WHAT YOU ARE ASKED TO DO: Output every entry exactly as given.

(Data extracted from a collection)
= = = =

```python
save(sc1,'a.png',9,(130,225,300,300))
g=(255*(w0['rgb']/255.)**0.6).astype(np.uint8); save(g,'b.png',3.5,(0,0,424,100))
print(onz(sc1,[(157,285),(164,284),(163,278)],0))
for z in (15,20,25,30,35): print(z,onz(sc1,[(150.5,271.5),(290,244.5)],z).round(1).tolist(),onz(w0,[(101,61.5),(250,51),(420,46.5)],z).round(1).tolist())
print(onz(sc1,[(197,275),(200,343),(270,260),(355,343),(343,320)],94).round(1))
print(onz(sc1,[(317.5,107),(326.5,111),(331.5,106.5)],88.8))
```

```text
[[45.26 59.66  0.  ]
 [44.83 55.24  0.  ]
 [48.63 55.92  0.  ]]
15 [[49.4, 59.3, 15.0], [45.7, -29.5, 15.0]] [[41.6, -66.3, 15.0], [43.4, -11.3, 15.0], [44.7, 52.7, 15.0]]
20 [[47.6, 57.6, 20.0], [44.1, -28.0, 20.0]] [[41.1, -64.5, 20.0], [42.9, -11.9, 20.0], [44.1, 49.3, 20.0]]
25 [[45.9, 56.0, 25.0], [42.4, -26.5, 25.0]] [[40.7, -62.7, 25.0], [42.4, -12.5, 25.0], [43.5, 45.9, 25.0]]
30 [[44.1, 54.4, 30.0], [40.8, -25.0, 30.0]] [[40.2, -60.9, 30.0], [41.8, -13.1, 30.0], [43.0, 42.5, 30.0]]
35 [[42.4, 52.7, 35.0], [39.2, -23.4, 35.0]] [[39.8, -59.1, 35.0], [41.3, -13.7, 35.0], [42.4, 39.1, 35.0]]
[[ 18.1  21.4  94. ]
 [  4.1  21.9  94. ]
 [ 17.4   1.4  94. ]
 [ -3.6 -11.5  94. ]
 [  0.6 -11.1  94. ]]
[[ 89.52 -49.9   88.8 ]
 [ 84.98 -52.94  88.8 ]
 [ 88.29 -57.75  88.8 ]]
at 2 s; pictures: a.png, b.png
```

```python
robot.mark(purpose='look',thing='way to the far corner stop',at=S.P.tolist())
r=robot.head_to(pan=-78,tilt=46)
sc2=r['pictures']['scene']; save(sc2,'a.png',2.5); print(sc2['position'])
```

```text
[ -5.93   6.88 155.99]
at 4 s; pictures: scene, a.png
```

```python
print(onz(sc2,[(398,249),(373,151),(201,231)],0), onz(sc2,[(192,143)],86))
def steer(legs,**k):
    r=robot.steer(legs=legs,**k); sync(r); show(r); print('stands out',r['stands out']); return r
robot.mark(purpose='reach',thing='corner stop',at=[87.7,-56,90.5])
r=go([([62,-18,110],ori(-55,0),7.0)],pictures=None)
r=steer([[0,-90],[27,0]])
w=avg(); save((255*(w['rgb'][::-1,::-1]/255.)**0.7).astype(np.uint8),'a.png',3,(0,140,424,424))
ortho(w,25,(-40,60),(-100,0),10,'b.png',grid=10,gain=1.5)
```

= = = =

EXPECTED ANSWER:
```python
save(sc1,'a.png',9,(130,225,300,300))
g=(255*(w0['rgb']/255.)**0.6).astype(np.uint8); save(g,'b.png',3.5,(0,0,424,100))
print(onz(sc1,[(157,285),(164,284),(163,278)],0))
for z in (15,20,25,30,35): print(z,onz(sc1,[(150.5,271.5),(290,244.5)],z).round(1).tolist(),onz(w0,[(101,61.5),(250,51),(420,46.5)],z).round(1).tolist())
print(onz(sc1,[(197,275),(200,343),(270,260),(355,343),(343,320)],94).round(1))
print(onz(sc1,[(317.5,107),(326.5,111),(331.5,106.5)],88.8))
```

```text
[[45.26 59.66  0.  ]
 [44.83 55.24  0.  ]
 [48.63 55.92  0.  ]]
15 [[49.4, 59.3, 15.0], [45.7, -29.5, 15.0]] [[41.6, -66.3, 15.0], [43.4, -11.3, 15.0], [44.7, 52.7, 15.0]]
20 [[47.6, 57.6, 20.0], [44.1, -28.0, 20.0]] [[41.1, -64.5, 20.0], [42.9, -11.9, 20.0], [44.1, 49.3, 20.0]]
25 [[45.9, 56.0, 25.0], [42.4, -26.5, 25.0]] [[40.7, -62.7, 25.0], [42.4, -12.5, 25.0], [43.5, 45.9, 25.0]]
30 [[44.1, 54.4, 30.0], [40.8, -25.0, 30.0]] [[40.2, -60.9, 30.0], [41.8, -13.1, 30.0], [43.0, 42.5, 30.0]]
35 [[42.4, 52.7, 35.0], [39.2, -23.4, 35.0]] [[39.8, -59.1, 35.0], [41.3, -13.7, 35.0], [42.4, 39.1, 35.0]]
[[ 18.1  21.4  94. ]
 [  4.1  21.9  94. ]
 [ 17.4   1.4  94. ]
 [ -3.6 -11.5  94. ]
 [  0.6 -11.1  94. ]]
[[ 89.52 -49.9   88.8 ]
 [ 84.98 -52.94  88.8 ]
 [ 88.29 -57.75  88.8 ]]
at 2 s; pictures: a.png, b.png
```

```python
robot.mark(purpose='look',thing='way to the far corner stop',at=S.P.tolist())
r=robot.head_to(pan=-78,tilt=46)
sc2=r['pictures']['scene']; save(sc2,'a.png',2.5); print(sc2['position'])
```

```text
[ -5.93   6.88 155.99]
at 4 s; pictures: scene, a.png
```

```python
print(onz(sc2,[(398,249),(373,151),(201,231)],0), onz(sc2,[(192,143)],86))
def steer(legs,**k):
    r=robot.steer(legs=legs,**k); sync(r); show(r); print('stands out',r['stands out']); return r
robot.mark(purpose='reach',thing='corner stop',at=[87.7,-56,90.5])
r=go([([62,-18,110],ori(-55,0),7.0)],pictures=None)
r=steer([[0,-90],[27,0]])
w=avg(); save((255*(w['rgb'][::-1,::-1]/255.)**0.7).astype(np.uint8),'a.png',3,(0,140,424,424))
ortho(w,25,(-40,60),(-100,0),10,'b.png',grid=10,gain=1.5)
```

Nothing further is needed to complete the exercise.